Buccaneers The True Pirates Of The CaribbeanNowadays the term buccaneer is generally used interchangeably with the term pirate. However this is not entirely accurate as many sailed aboard British privateers for a time. The buccaneers were truly the original pirates of the Caribbean.

The original Buccaneers lived on what was then called Hispaniola and which today is the Dominican Republic and Haiti. They were French in origin and lived by hunting feral pigs and cattle the Spaniards had originally brought to the island.

The term buccaneer traces its origins back to the Caribbean Arawak word buccan, a wooden frame for smoking meat, from which the French word boucane for smoked meat is derived and boucanier was one who prepared meat this way.

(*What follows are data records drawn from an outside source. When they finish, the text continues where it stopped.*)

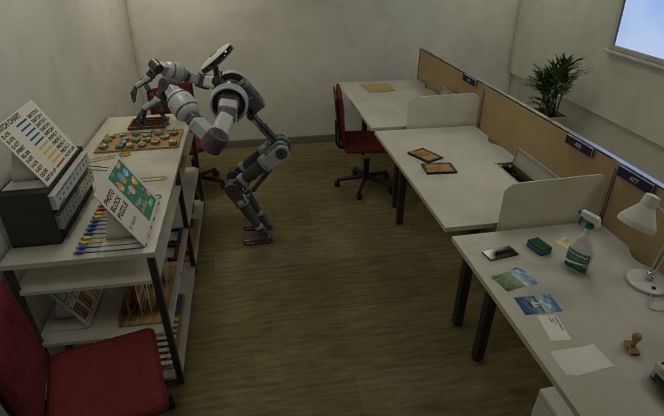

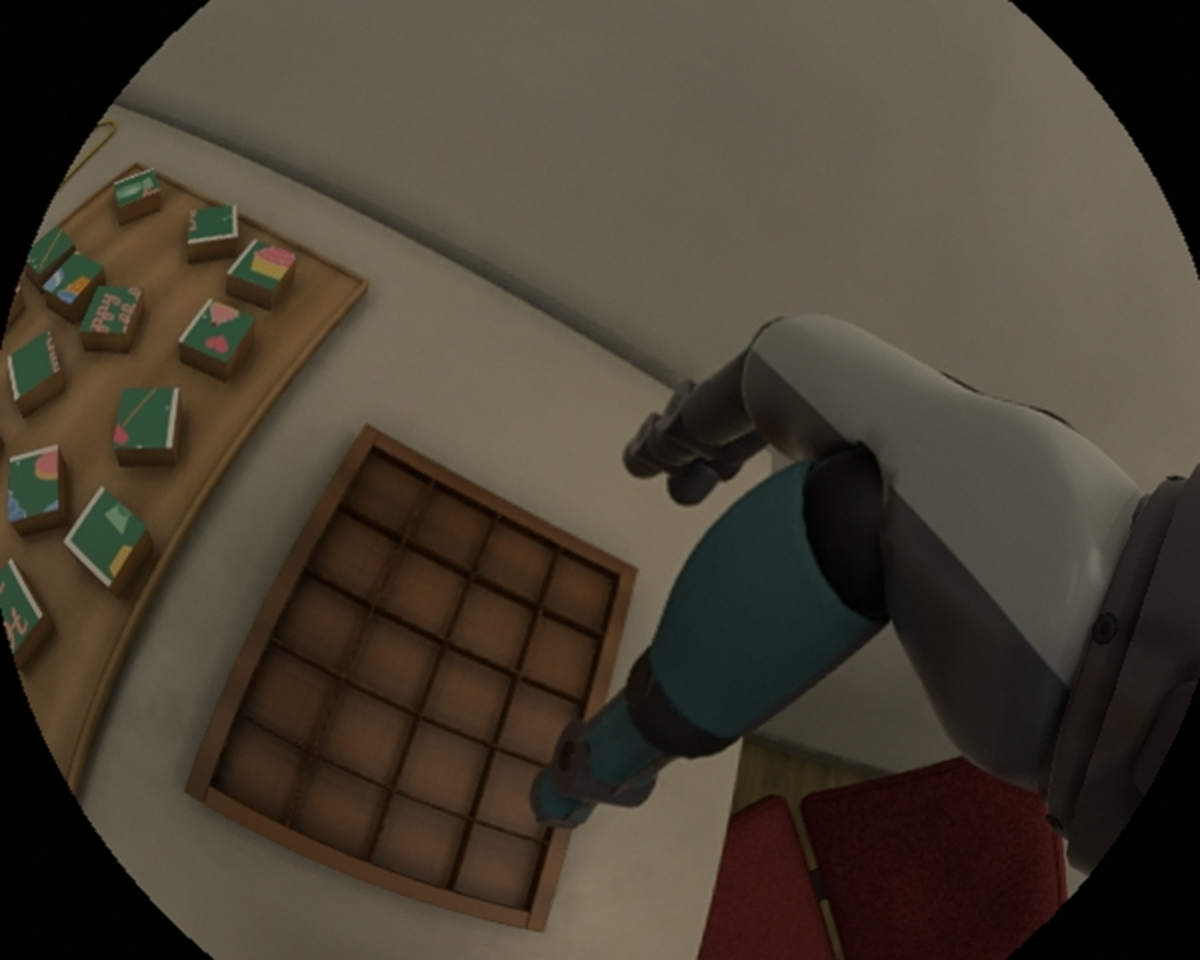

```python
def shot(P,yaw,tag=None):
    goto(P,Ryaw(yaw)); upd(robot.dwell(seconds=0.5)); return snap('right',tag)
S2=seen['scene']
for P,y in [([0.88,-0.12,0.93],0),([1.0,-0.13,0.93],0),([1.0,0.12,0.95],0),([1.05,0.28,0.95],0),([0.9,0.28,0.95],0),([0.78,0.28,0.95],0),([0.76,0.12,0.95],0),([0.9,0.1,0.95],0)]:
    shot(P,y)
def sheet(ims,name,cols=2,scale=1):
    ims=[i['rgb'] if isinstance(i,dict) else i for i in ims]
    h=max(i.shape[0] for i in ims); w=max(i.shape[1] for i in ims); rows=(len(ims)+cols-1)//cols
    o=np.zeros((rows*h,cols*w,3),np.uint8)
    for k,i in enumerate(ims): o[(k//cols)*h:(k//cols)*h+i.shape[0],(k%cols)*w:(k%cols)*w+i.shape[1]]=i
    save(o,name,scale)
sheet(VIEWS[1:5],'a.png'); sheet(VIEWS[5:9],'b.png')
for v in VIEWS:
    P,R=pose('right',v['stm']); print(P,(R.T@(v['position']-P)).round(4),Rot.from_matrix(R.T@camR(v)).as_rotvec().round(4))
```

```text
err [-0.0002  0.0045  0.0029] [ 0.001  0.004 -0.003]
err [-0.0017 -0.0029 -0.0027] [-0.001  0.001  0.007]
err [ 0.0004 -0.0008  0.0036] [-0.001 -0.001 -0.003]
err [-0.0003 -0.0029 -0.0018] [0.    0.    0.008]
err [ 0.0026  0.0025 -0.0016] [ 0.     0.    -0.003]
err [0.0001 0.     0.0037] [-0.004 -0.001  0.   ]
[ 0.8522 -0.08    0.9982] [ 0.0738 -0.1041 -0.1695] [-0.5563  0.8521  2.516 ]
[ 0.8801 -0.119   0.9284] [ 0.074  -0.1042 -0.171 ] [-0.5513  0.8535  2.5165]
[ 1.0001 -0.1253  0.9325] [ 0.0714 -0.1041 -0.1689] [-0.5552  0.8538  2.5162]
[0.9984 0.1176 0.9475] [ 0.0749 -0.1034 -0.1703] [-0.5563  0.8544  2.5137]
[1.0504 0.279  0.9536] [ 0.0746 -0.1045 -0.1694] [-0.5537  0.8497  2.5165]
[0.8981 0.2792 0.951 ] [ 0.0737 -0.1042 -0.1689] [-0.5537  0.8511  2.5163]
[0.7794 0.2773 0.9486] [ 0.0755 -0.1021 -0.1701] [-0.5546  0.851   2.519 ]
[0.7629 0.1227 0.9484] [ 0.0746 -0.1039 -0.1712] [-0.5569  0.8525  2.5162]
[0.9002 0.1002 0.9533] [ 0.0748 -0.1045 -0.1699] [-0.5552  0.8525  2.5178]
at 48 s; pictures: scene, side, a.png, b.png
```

Some of these men made their way to the nearby island of Tortuga. Originally the island was colonized by Spain but in 1625 English and French began arriving there and Tortuga traded hands between the French and English settlers and the Spaniards at least four times. During this time the Buccaneers began sailing as privateers against Spain under English, French and Dutch flags.

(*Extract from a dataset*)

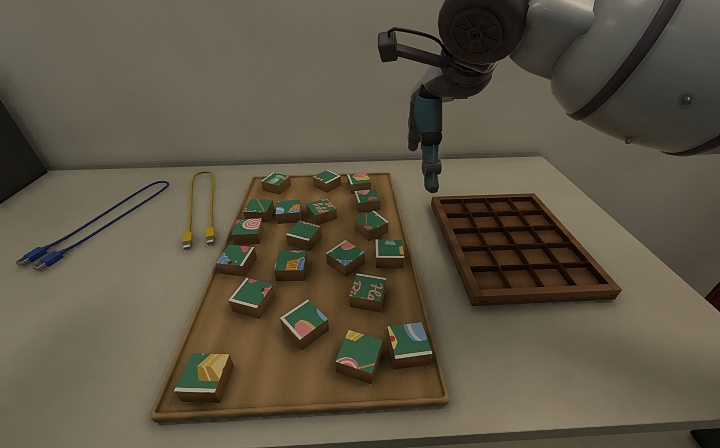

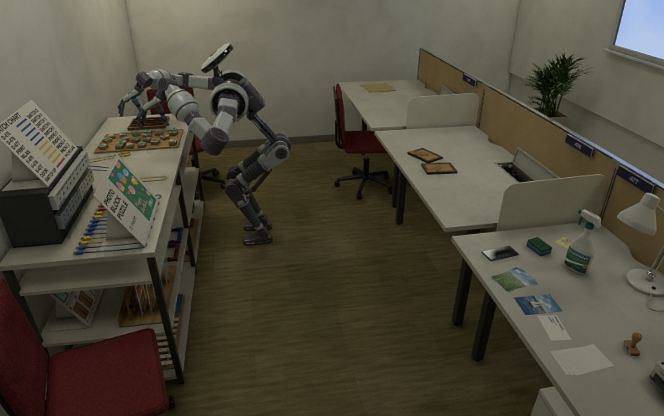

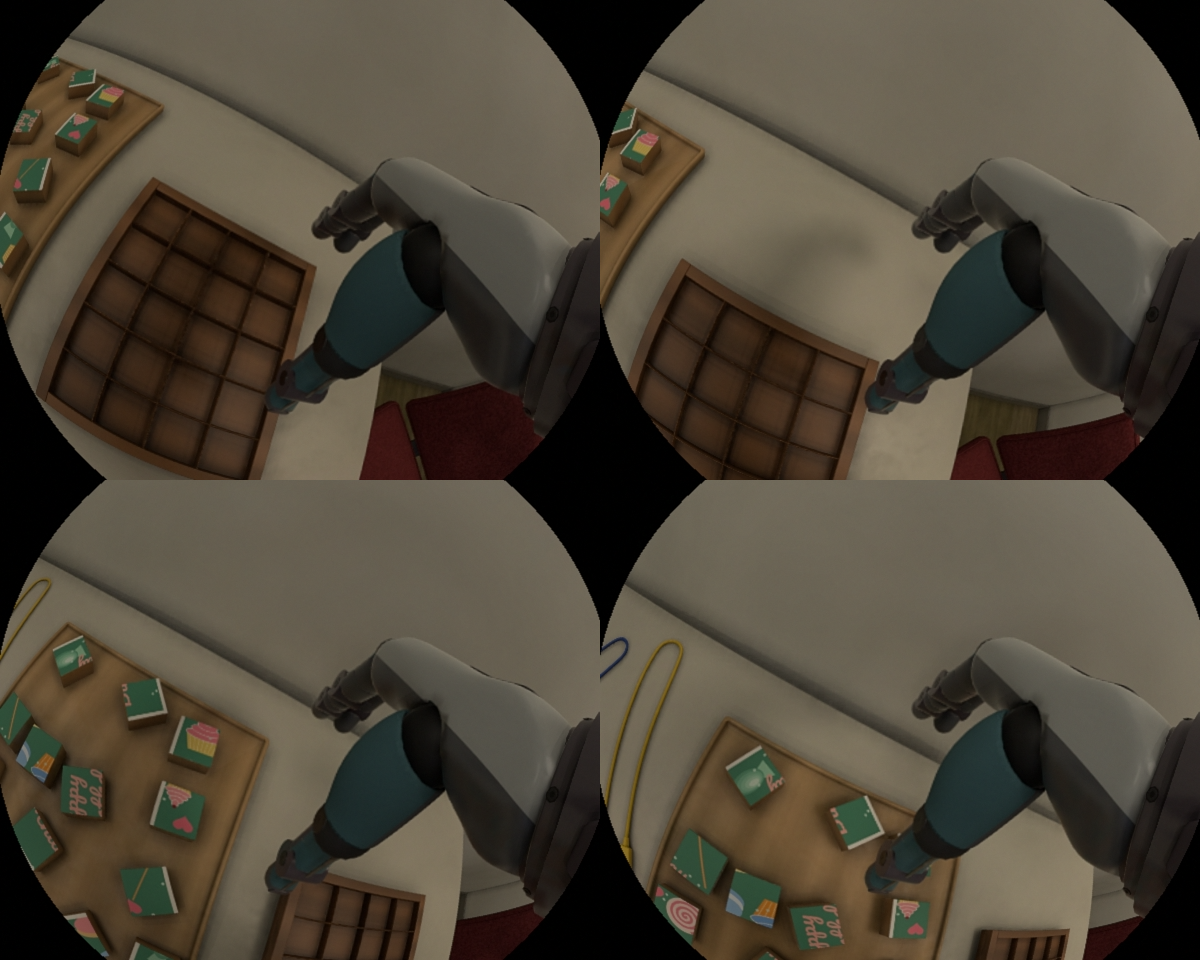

“Viewed from London, buccaneering was a low-budget way to wage war on England’s rival, Spain. So, the English crown licensed buccaneers with letters of marque, legalizing their operations in return for a share of their profits. The buccaneers were invited by Jamaica’s Governor Thomas Modyford to base ships at Port Royal. The buccaneers robbed Spanish shipping and colonies, and returned to Port Royal with their plunder, making the city the most prosperous in the Caribbean. There even were Royal Navy officers sent to lead the buccaneers, such as Christopher Myngs. Their activities went on irrespective of whether England happened to be at war with Spain or France.”  http://en.wikipedia.org/wiki/Buccaneer

This was the golden age for the pirates of the Caribbean. They could carry on their pirating with official sanction and had two friendly, ”neutral” ports where they could tie anchor.

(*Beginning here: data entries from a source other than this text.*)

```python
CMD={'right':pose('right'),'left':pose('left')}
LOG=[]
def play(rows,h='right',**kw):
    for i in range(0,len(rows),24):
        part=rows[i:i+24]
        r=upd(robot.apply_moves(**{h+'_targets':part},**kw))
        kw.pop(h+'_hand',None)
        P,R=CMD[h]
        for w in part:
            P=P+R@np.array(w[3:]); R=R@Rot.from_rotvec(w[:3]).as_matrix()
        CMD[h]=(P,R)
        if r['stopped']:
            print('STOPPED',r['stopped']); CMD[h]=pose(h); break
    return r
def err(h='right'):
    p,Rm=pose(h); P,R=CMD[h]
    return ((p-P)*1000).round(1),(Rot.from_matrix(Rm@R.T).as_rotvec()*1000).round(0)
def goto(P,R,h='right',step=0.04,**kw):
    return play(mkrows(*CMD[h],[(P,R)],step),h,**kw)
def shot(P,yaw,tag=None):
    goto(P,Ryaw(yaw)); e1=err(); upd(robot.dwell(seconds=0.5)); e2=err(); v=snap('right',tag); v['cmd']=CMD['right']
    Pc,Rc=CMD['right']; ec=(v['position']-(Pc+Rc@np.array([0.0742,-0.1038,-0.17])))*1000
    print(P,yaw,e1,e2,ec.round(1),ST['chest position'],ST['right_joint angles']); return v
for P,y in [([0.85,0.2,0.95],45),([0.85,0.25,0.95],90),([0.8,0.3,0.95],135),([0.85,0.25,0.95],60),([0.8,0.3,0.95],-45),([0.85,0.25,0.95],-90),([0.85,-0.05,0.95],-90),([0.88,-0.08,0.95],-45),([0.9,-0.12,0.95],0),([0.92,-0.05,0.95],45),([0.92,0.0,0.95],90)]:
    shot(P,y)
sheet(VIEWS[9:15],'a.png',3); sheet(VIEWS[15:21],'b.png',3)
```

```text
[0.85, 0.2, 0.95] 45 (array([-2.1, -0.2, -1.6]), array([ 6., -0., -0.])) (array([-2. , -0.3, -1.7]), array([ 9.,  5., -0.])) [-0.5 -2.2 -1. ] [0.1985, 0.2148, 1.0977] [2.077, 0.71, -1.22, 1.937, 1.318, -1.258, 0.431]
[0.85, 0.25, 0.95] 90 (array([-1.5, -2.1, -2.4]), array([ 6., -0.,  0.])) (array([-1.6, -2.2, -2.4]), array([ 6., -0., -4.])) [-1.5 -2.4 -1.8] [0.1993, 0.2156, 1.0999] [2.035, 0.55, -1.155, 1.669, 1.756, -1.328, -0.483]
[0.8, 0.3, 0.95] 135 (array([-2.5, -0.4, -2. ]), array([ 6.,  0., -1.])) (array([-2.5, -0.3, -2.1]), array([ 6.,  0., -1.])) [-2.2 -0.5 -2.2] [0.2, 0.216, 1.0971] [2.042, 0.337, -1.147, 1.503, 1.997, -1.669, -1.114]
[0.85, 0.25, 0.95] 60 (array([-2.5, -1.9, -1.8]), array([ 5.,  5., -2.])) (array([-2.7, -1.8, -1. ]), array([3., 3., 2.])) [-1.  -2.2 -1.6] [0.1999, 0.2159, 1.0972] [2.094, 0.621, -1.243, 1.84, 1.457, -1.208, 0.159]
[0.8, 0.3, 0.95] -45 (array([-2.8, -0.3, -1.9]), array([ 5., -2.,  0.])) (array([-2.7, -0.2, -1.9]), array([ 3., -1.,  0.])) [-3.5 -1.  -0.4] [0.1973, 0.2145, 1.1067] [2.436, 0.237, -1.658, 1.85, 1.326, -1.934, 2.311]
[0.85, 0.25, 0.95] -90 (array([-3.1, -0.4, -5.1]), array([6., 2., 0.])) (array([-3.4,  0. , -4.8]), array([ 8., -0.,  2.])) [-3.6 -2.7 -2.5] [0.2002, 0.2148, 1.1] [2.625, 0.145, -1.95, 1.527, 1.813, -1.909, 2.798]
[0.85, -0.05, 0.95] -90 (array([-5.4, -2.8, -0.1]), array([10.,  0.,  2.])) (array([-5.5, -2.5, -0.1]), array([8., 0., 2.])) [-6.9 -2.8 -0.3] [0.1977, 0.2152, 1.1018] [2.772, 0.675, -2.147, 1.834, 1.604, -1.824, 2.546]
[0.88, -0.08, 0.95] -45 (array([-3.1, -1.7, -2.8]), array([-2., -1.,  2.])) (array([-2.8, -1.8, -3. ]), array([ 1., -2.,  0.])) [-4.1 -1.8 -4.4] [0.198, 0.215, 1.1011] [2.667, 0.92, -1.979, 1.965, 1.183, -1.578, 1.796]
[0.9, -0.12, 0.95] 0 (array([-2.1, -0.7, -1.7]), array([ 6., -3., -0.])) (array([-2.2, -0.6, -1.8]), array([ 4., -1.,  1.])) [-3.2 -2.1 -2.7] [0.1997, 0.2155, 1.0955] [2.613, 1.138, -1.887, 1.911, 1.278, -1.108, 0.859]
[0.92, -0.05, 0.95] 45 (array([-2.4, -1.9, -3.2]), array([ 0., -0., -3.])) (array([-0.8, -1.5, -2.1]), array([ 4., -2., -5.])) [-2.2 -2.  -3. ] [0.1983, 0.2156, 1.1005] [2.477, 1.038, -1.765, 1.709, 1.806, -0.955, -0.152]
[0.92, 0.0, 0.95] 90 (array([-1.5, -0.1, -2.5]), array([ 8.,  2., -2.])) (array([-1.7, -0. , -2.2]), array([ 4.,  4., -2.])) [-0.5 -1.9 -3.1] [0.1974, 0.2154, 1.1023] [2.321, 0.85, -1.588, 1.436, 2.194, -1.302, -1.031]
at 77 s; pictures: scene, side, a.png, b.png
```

“By 1640, the buccaneers of Tortuga were calling themselves the Brethren of the Coast. The pirate population was mostly made up of French and Englishmen, along with a small number of Dutchmen. In 1645, in an attempt to bring harmony and control over the island, the acting French governor imported roughly 1,650 prostitutes, hoping to normalize the unruly pirates’ lives.”  http://en.wikipedia.org/wiki/Tortuga_%28Haiti%29

The Brethren Of  The Coast was a loose confederation and there was a pirate code of sorts which was surprisingly democratic in nature. Captains for example could be voted in or out and the crew decided whether a ship was to be attacked or not and not the captain. There was a system of shares for the spoil and even a system of compensation for a pirate who lost an arm or leg for example.

The term buccaneers began to gradually be applied to all privateers and pirates of the Caribbean and by the late 1600’s the term was synonymous for pirates. Meanwhile as the power of Spain decreased so did the usefulness of buccaneers.

With Spain out of the way their unruliness began to create problems for English and French shipping and there was concern this rashness could start a war. This change in politics resulted in the decline of pirating. Some buccaneers found employment in other ways, some joined navies and others headed off for the Indian Ocean, Africa or North America to continue their pirating but by about 1700 the golden age of the buccaneer was all but over.